The fact that audiences have been shown one type of footage but not the other raises its own set of politically sensitive questions about the selectivity of historiography. If, as Hersonski seems to claim, historians took the original film at more or less face value, why were the scenes that were shared with the wider world strictly depictions of poverty, hunger and death? Presumably, if historians assumed the original footage was not staged, the scenes of Jewish luxury should have been just as valuable a part of the historical record. But those images didn’t make it into Night and Fog and the countless Holocaust docs that followed. Most charitably, we can understand the rarity of these scenes as evidence that historians and documentarians understood that they were highly anomalous or staged—making Hersonski’s warnings about the ethical dangers of taking “The Ghetto” at face value redundant, if not unnecessary. Less charitably, we might see the non-dissemination of the scenes as evidence of a political-historiographic orthodoxy on the Holocaust that insisted that Jewish suffering in the Warsaw Ghetto was universal. (A point that the liquidation of the ghetto in 1943 appears to bear out—but which doesn’t address how its prisoners lived for the two-and-a-half previous years.) Seen in this light, the cinematic historiography of the Holocaust is shown to be a process of selectively choosing the evidence that best fits a pre-existing narrative, rather than a sharing of all the evidence, no matter whether it alters our notion of the Holocaust as the ultimate, absolute and universal horror.

While Hersonski never addresses this particular issue directly, the format of her film brilliantly foregrounds the difficulty of extracting truth from incomplete historical records—as all records necessarily are.
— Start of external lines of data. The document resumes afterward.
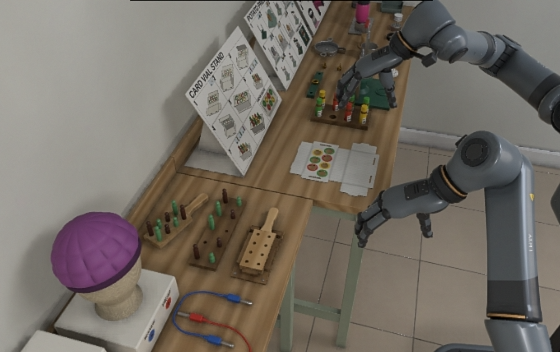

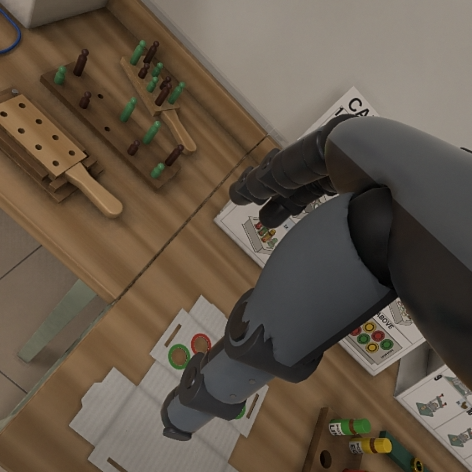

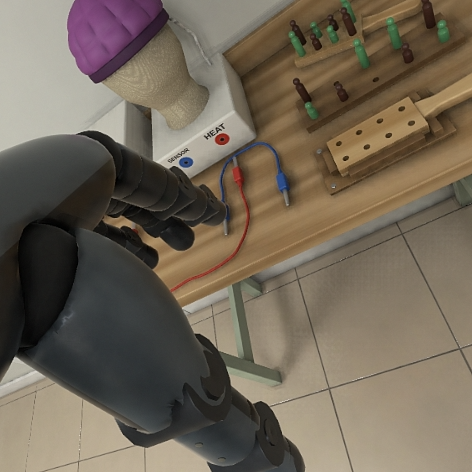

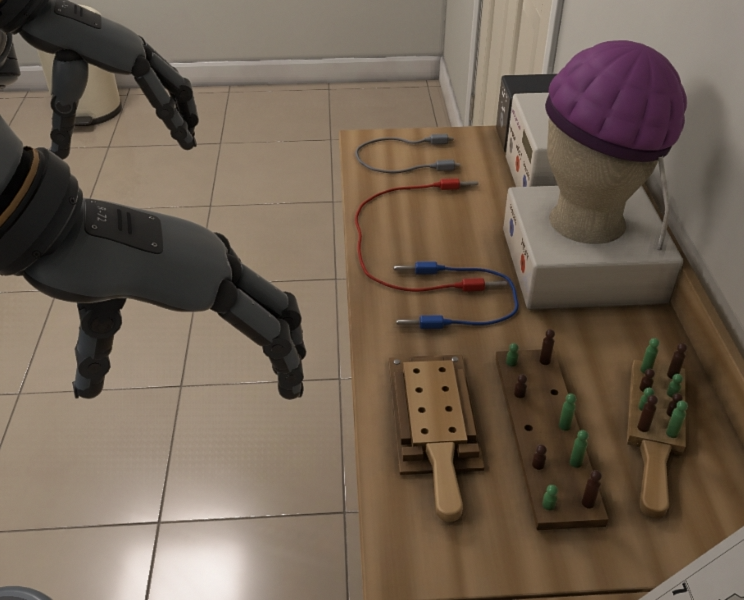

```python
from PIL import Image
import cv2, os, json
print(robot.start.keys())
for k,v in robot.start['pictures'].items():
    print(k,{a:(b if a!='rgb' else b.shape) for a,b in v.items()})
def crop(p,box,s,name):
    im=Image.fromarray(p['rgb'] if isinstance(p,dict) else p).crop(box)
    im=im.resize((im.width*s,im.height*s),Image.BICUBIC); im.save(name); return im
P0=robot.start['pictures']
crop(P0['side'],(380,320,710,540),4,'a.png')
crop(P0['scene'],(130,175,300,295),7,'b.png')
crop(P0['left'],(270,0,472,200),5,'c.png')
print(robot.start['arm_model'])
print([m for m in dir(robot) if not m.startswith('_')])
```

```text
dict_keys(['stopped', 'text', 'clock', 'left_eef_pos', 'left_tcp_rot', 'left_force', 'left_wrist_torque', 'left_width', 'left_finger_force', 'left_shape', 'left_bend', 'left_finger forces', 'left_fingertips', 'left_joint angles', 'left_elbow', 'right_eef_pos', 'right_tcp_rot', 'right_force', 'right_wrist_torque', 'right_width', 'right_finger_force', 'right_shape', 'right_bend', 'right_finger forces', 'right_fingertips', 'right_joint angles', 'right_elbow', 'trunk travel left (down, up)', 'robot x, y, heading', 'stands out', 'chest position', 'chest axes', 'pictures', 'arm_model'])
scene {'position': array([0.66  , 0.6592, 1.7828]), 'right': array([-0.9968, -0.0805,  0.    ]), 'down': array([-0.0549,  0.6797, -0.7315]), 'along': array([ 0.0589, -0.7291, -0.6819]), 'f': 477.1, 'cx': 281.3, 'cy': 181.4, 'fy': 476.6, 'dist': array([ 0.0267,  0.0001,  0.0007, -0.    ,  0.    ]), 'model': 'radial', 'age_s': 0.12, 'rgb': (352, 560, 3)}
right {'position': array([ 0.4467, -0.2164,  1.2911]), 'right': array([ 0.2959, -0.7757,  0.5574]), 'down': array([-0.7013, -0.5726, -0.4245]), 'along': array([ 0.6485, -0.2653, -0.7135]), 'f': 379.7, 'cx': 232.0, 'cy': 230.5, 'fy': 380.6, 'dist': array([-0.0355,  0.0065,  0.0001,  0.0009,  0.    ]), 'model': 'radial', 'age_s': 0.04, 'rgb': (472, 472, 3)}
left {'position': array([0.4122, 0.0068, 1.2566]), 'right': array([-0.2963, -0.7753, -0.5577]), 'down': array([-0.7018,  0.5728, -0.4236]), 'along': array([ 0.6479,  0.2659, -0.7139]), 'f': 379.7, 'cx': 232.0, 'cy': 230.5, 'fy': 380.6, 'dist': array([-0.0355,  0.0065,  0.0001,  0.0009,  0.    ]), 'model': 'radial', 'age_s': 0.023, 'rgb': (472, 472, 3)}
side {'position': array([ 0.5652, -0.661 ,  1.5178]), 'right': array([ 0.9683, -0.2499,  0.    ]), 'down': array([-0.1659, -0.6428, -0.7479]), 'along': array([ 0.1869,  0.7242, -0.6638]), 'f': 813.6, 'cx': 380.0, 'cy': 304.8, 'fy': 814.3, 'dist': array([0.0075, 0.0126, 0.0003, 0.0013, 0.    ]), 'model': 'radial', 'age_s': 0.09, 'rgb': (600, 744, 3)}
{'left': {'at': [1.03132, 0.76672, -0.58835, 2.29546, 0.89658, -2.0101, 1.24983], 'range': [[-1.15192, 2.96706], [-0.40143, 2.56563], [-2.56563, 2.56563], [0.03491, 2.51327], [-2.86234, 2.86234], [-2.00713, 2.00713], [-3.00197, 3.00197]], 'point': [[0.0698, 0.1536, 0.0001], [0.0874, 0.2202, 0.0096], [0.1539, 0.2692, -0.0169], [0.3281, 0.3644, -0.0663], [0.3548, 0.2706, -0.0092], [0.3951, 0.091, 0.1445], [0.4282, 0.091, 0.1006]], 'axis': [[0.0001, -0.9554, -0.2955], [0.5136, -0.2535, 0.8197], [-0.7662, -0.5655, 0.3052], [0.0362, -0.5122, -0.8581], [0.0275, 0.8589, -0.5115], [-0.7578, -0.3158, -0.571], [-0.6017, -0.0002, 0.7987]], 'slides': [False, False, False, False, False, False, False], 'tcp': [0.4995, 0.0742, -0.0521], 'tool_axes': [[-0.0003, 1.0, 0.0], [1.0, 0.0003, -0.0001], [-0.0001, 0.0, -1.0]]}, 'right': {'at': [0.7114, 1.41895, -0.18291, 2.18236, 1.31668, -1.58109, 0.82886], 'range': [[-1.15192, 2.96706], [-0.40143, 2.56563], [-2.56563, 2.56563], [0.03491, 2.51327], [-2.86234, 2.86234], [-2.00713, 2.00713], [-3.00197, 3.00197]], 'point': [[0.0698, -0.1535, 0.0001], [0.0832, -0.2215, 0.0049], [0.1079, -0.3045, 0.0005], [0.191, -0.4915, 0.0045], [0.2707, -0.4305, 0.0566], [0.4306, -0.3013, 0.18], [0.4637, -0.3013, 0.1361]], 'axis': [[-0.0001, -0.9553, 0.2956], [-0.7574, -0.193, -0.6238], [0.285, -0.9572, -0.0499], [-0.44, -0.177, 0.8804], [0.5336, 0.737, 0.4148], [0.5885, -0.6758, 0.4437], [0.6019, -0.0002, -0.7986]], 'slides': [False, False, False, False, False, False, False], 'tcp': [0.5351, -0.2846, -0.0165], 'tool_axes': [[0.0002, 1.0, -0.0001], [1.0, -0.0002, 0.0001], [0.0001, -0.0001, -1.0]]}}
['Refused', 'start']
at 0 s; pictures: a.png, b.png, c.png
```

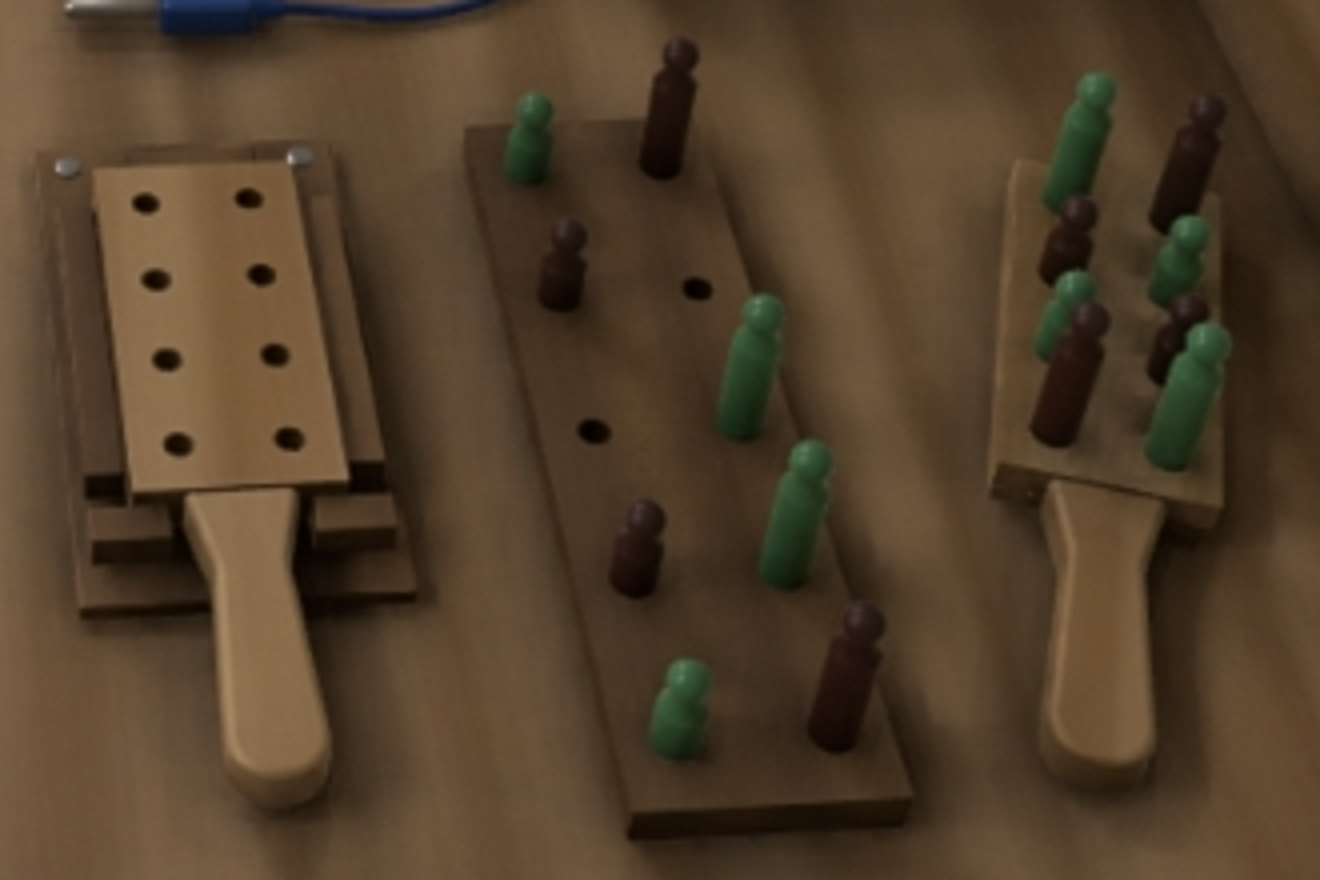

Hersonski weaves together excerpts from diaries of ghetto residents, transcripts from the Nuremberg Trials, Nazi bureaucratic records, additional personal footage shot by Nazi cameramen and most powerfully, contemporary real-time commentaries from ghetto survivors watching the Nazi footage in front of Hersonski’s camera. As they view the footage, they critique and connect with the scenes, providing personal and emotional detailing to terrible images that threaten to become rote. Their emotional responses to the suffering are most moving—when they shield their eyes from the scenes of piled dead bodies, there is a painful psychological immediacy—but the most historically interesting bits of their commentary are their responses to the scenes of Jewish wealth. They don’t deny that there were wealthier Jews in the ghetto; in fact, several of the survivors affirm that they existed. They point out how few of them there were (one says maybe 20 people in the ghetto’s population of 400,000 could afford to go to the restaurant seen in the footage), but they acknowledge their existence. This testimony offers a more nuanced portrait of ghetto society while not denying that life for the overwhelming majority of ghetto residents was utterly wretched. Just as importantly, their testimony highlights how all historiography is necessarily a process of selective accounting, and always bears a volatile relationship to the truth. While Dargis is right about Hersonski’s “ethical insistence that there are true things in the world, and that it is necessary for us to know them,” Hersonski is also insistent that there can never be a one-to-one correspondence between history and truth. As she told me in an interview, “Certainly the film is about the nature of documentation itself and the inability to capture reality as such. … Always capturing one aspect, or more than one aspect, but never the thing itself. … It’s something beyond language and image.”

A Film Unfinished is less important for correcting a historical misconception, as a number of critics claim, than it is for its attention to the problems of historiography. Professional historians understand these problems well, but untrained consumers of popular history have a much dimmer understanding. On the one hand, a historian must make decisions on what evidence to share, and those decisions are inevitably partially motivated by ideology. On the other hand, it is possible to arrive at a “best version” of the truth by judiciously and objectively piecing together all the available evidence. A Film Unfinished is a reminder that every historical account is, by its nature, unfinished.